•  
  •  
 

University of Miami Business Law Review

Document Type

Article

Abstract

According to the modern tort theory, that dominates in the legal academy, deep pocket entities that profit from facilitating harmful activity must compensate those foreseeably injured by that activity. The rationale is that allowing enterprises to externalize the costs they impose on others encourages excessively risky behavior. Therefore, cost internalization must be mandated to achieve the twin goals of tort law: compensation of tort victims and deterrence of potentially harmful conduct.

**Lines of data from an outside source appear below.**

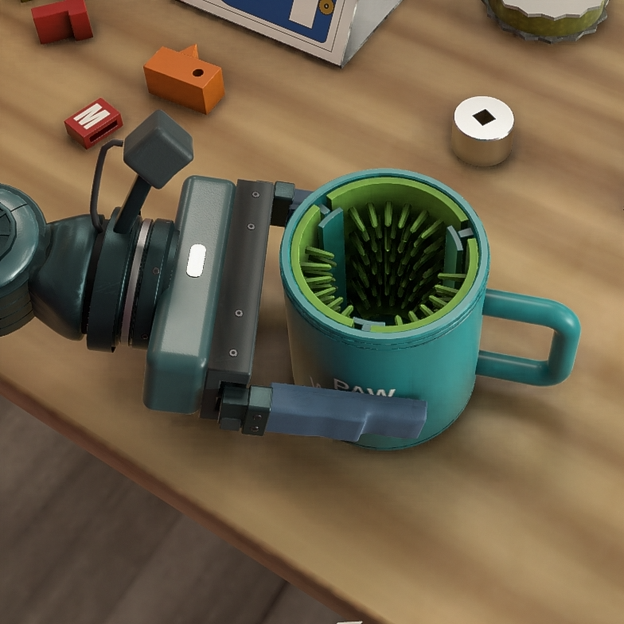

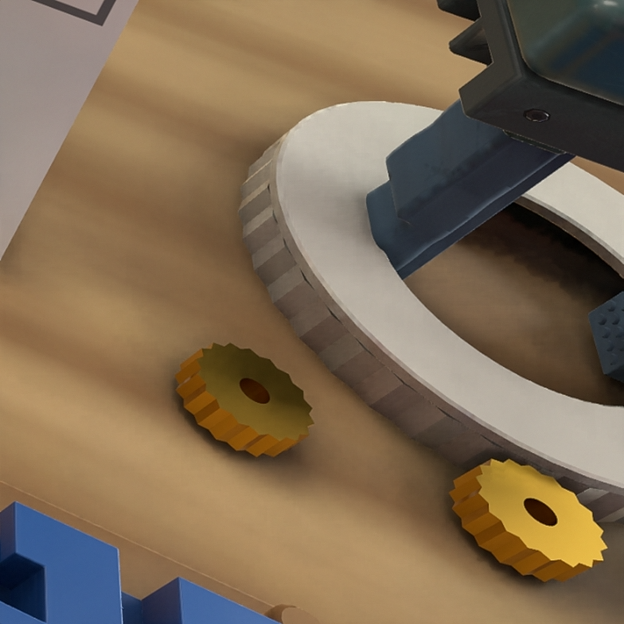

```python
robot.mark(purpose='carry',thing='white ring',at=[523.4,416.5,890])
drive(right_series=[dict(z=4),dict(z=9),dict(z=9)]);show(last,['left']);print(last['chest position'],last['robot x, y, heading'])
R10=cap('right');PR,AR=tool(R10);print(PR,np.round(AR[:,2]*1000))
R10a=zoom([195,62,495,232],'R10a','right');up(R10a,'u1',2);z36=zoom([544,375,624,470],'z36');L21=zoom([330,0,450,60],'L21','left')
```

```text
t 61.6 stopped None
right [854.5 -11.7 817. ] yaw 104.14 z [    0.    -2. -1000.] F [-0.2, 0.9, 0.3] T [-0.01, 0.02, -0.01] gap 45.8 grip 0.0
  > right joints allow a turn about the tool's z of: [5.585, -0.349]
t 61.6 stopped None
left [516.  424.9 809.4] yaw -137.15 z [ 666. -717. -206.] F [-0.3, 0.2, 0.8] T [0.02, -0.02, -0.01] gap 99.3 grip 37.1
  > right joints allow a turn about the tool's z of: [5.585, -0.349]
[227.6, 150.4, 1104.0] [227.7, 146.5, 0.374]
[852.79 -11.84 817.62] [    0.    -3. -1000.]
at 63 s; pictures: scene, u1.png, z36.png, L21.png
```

The thesis of this Article is that the academic model is misleading and incomplete. The concerns of the tort system are not limited to compensation and deterrence. Our legal system also cares about the rights of defendants, the protection of lawful enterprise, and the encouragement of investment. Legal rules advancing these policies contradict modern tort theory. A prime example, and the subject of this Article, is the doctrine of corporate individuality, which the U.S. Supreme Court unanimously reaffirmed in February 2025. This doctrine holds that a corporation is a separate and autonomous legal person, legally distinct from its owners and affiliates, and therefore not a conduit of liability to them. The doctrine allows businesses to avoid liability by outsourcing risky behavior to a separately incorporated company and protects shareholders from liability for conduct they enabled, in defiance of modern tort theory. The continuing vitality of the corporate individuality doctrine demonstrates that modern tort theory needs the supplement of an alternative model, more in line with the classic common law of the late nineteenth century, that can account for competing policies and current legal reality.